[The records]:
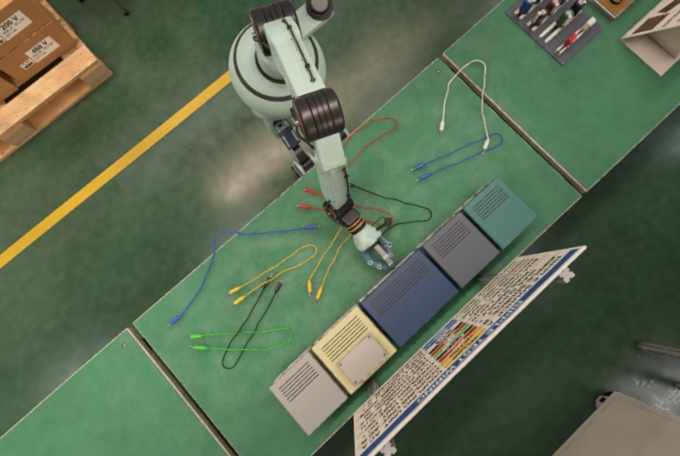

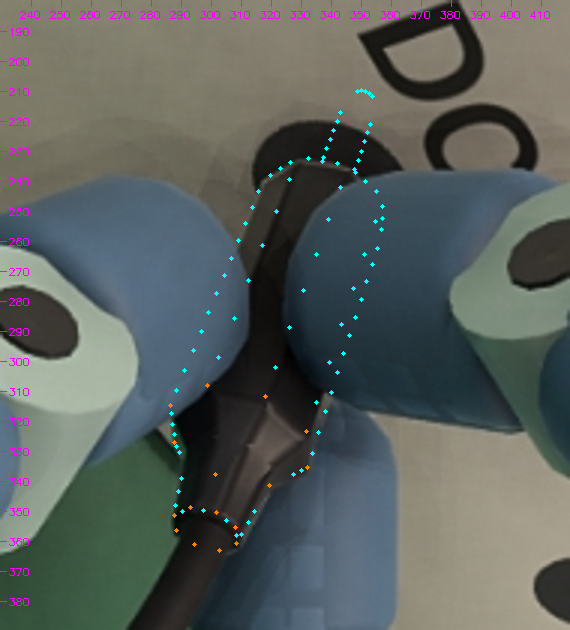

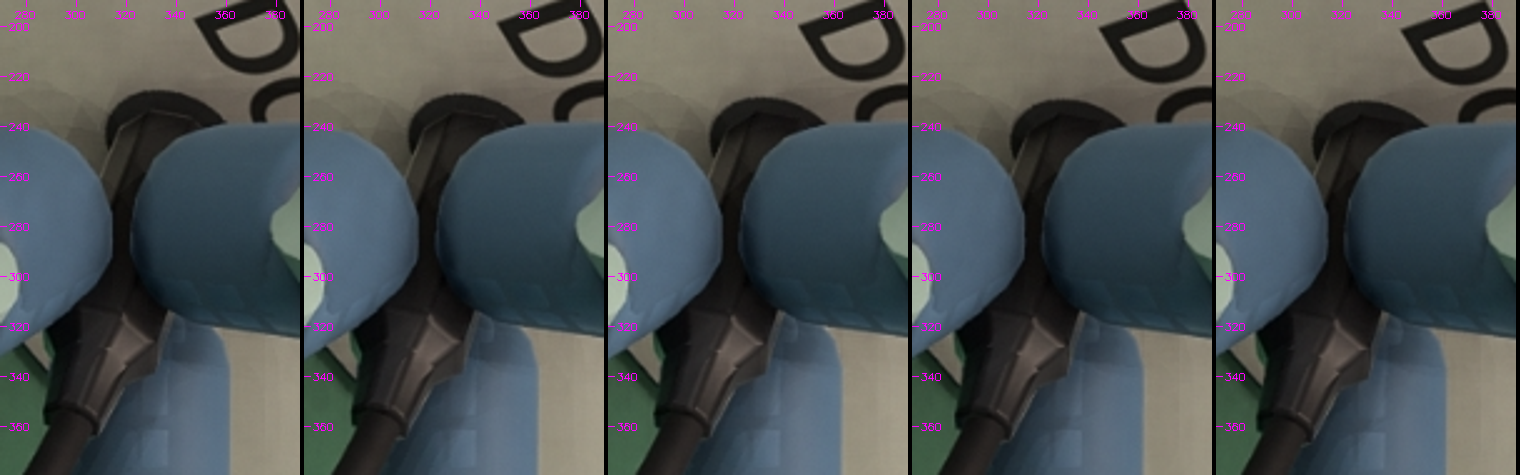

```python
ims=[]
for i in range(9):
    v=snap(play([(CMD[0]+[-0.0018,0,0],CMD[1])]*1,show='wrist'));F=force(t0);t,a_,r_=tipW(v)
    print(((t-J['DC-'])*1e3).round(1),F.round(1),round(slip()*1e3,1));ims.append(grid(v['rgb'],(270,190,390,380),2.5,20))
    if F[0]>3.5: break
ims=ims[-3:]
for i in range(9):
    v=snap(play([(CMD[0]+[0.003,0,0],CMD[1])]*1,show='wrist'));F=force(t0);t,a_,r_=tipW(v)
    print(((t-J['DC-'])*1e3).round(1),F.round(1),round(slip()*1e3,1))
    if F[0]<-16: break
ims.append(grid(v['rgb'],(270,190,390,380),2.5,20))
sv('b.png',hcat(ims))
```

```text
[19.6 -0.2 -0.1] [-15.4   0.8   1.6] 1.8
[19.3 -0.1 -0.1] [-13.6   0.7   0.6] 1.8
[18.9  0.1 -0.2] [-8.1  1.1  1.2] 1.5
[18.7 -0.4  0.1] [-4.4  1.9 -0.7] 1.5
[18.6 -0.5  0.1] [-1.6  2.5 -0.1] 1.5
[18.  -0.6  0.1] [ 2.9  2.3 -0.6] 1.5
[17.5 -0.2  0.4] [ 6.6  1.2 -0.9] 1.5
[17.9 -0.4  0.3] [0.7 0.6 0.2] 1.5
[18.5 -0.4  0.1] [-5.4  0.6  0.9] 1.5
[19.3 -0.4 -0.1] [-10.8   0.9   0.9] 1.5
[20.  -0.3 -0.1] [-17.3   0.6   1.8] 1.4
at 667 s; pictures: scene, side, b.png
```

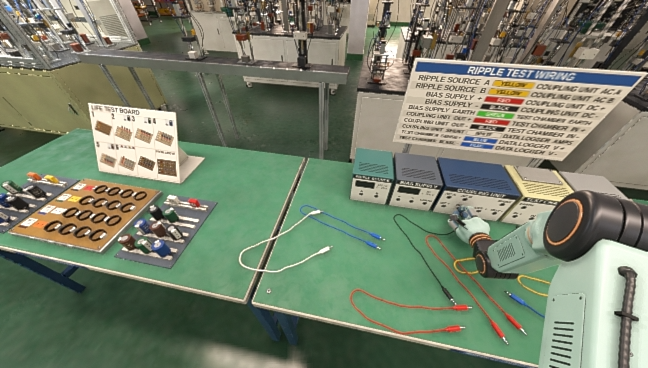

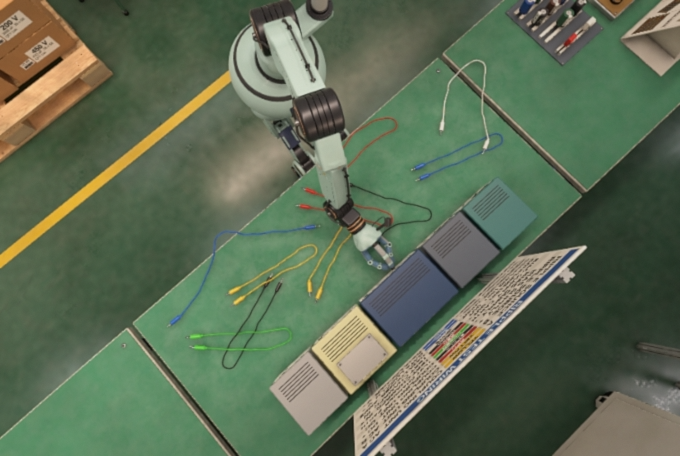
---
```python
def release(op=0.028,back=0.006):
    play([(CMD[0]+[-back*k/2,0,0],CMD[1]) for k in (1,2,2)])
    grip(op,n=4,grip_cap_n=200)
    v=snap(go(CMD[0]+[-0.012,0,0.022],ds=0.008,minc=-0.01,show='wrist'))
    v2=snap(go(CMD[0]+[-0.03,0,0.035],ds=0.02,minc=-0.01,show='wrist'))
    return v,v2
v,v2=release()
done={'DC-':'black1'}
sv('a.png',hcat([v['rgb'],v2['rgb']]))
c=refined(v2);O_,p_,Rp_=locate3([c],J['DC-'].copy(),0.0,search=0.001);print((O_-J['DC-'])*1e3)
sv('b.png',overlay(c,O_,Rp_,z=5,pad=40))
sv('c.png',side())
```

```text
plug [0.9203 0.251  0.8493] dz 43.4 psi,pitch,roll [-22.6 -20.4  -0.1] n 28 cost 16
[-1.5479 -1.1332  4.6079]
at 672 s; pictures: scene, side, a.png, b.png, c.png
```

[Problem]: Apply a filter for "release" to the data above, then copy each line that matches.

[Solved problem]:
def release(op=0.028,back=0.006):
v,v2=release()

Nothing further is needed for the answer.